Eu não sou capaz de descrever com justiça a ereção que se formou em mim naquele momento. O que eu consigo descrever é como ela notou. Desceu uma das mãos sujas, me agarrou com firmeza e começou a movimentar o punho para cima e para baixo, me tingindo de marrom, sem o menor sinal de dúvida.

—Gostou? —perguntou, embora a resposta fosse óbvia—. Gostou do que eu faço com você?

—Sim —disse, e minha voz soou como a de outra pessoa—. Não para.

Ela levou a mão à boca primeiro, provando os dedos sem desviar os olhos do meu rosto, medindo minha reação, buscando o limite e confirmando que eu não tinha nenhum naquela noite. Depois se inclinou. Sua boca quente me envolveu por completo, indiferente a tudo, e o contraste entre a sujeira do jogo e a suavidade da língua me nublou a cabeça.

Juro que eu nem percebi o cheiro. Meu mundo tinha se reduzido àquela boca, àqueles olhos que me encaravam de baixo como se quisessem fotografar mentalmente cada segundo, àquelas mãos que seguravam meus quadris para que eu não fugisse.

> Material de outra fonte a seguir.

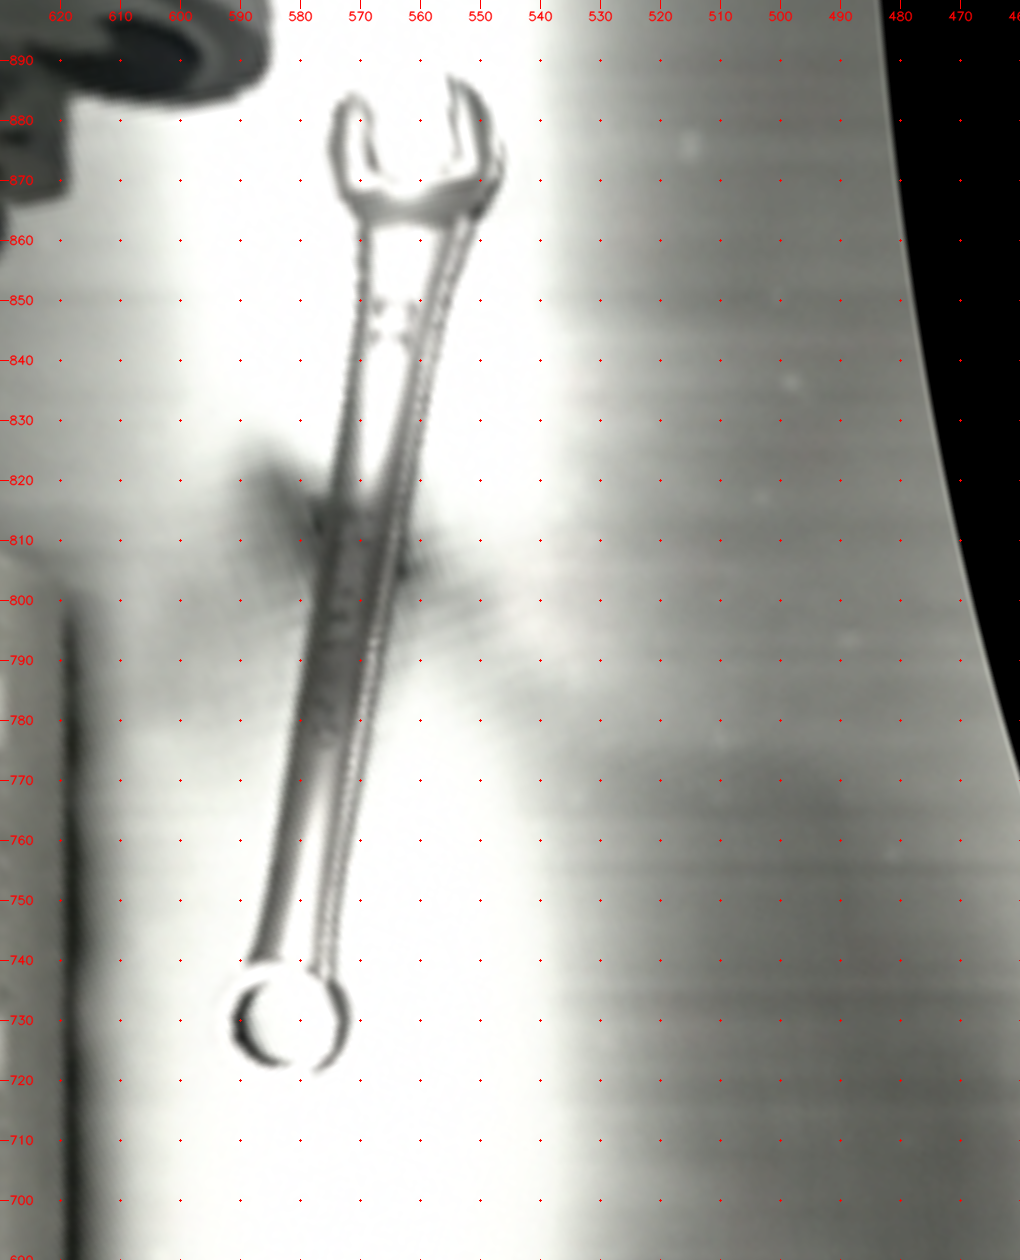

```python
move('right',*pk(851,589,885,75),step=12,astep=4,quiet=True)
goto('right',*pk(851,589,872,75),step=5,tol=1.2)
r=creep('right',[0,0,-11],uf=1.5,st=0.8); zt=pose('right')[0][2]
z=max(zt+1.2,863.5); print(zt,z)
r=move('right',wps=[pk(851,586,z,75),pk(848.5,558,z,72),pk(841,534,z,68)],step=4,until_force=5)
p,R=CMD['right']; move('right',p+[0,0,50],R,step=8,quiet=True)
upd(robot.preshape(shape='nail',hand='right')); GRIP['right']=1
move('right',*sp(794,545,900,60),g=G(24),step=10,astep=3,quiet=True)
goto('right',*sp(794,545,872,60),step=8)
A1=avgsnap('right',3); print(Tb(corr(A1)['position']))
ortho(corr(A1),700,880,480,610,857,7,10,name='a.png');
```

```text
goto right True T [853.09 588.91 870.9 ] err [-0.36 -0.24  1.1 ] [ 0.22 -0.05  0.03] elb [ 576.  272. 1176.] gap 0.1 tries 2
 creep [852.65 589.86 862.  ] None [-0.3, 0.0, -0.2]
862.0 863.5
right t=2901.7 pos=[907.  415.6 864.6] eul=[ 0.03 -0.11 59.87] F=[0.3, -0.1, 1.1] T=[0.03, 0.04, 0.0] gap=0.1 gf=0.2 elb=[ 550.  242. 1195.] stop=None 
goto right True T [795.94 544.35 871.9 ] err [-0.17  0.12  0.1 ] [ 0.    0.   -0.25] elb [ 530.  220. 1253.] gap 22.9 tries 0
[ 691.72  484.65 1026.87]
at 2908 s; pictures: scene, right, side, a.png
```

—Olha pra mim —ordenou, afastando-se por um instante—. Quero que você me olhe quando gozar.

Obedeci. Obedeci em tudo. Ela voltou a abocanhar meu pau e eu me apoiei com as duas mãos na borda fria da banheira, sentindo o prazer subir de algum lugar que eu nem sabia que existia. Toda vez que eu pensava que não aguentava mais, ela diminuía o ritmo e me deixava à beira por mais um segundo, brincando comigo, me mostrando quem mandava naquele banheiro minúsculo.

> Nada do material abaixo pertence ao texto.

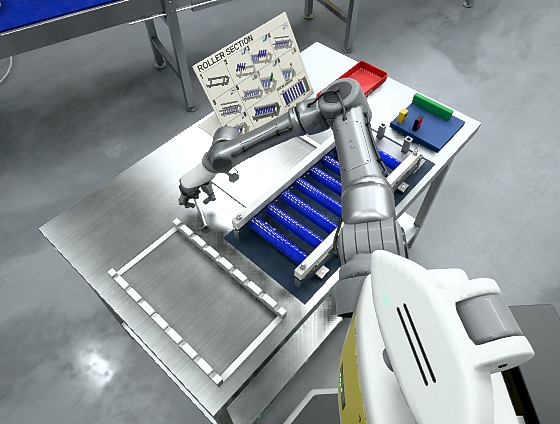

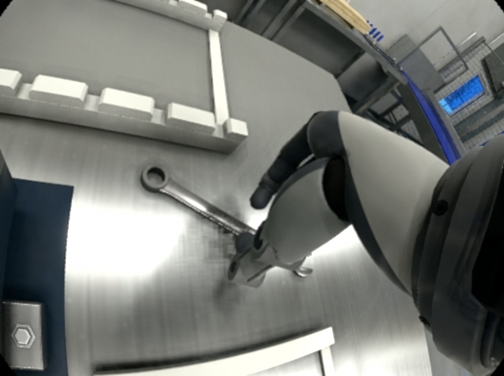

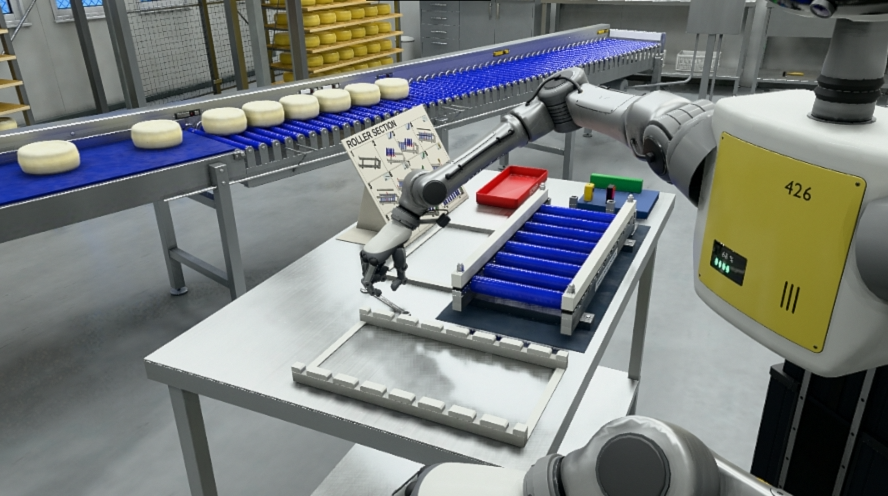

Quando finalmente me deixou ir, eu explodi como um animal dentro daquela boca que não se afastou nem um milímetro. Ela recebeu tudo sem parar de me olhar, com uma intensidade que me deu arrepios até no meio do orgasmo. Gozei com um gemido longo, rouco, enquanto ela engolia e sorria com os olhos.

***

Depois veio o silêncio estranho que sempre vem depois, aquele momento em que o desejo esfria e a gente precisa voltar a ser uma pessoa normal num banheiro normal. Liguei o chuveiro. Entramos os dois sob a água morna sem dizer nada, e pela primeira vez naquela noite não havia jogo nem flerte nem máscaras, só dois desconhecidos se ensaboando em silêncio.

—Não conta isso pra ninguém —disse ela finalmente, rindo, enquanto a água escorria pelo cabelo.

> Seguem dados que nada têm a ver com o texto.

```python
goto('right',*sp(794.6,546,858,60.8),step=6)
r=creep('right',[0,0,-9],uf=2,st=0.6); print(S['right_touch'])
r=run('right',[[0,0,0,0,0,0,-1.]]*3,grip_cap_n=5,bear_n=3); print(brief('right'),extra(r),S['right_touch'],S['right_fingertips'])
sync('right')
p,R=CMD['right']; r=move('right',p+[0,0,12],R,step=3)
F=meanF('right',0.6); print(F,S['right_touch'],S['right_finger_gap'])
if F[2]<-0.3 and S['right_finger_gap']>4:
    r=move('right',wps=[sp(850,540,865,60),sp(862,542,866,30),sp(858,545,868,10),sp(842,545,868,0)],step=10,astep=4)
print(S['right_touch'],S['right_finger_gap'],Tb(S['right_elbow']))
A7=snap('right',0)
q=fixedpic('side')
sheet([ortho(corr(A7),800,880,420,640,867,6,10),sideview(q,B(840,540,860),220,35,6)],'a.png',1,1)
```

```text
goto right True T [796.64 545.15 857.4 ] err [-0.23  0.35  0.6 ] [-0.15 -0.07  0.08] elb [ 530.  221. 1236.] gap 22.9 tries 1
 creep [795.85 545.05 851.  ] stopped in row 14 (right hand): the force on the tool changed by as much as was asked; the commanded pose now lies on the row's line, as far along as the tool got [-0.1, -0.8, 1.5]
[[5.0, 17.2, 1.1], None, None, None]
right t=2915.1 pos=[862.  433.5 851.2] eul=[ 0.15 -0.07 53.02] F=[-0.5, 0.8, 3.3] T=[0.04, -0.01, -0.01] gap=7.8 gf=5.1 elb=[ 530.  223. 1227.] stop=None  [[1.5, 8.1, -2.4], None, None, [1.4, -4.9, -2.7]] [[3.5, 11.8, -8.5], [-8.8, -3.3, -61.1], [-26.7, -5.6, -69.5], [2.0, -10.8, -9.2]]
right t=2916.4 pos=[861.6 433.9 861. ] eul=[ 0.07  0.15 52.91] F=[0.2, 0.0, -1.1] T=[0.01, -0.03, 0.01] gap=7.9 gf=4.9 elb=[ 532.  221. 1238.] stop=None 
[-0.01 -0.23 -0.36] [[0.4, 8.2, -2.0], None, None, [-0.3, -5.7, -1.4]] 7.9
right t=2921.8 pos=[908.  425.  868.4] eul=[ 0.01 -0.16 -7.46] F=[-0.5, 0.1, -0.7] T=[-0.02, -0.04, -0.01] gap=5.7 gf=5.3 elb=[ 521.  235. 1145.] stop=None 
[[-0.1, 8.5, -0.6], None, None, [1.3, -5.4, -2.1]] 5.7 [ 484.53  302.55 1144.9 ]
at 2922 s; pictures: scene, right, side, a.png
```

—Pra quem eu contaria uma coisa dessas? —respondi.

—Pra todo mundo —disse—. Mais cedo ou mais tarde. Eu vejo isso na sua cara.

Ela tinha razão, claro. Acompanhei-a até pegar um táxi uma hora depois, com o cabelo ainda úmido e a sensação de ter cruzado uma porta que eu não sabia como fechar. Antes de entrar no carro, ela me deu um beijo na bochecha, quase casto, como se o que tinha acontecido no meu banheiro tivesse acontecido com outra Bruna, diferente.

—Talvez a gente se veja de novo —disse.

—Talvez —respondi.

Não voltei a vê-la. Mas algumas noites, quando preparo um drink forte demais e sinto o primeiro aviso na parte baixa da barriga, me lembro daquela desconhecida que me ensinou que o desejo não entende de vergonha, e da voz dela me dizendo para não ter vergonha, que todo mundo faz.

Continua.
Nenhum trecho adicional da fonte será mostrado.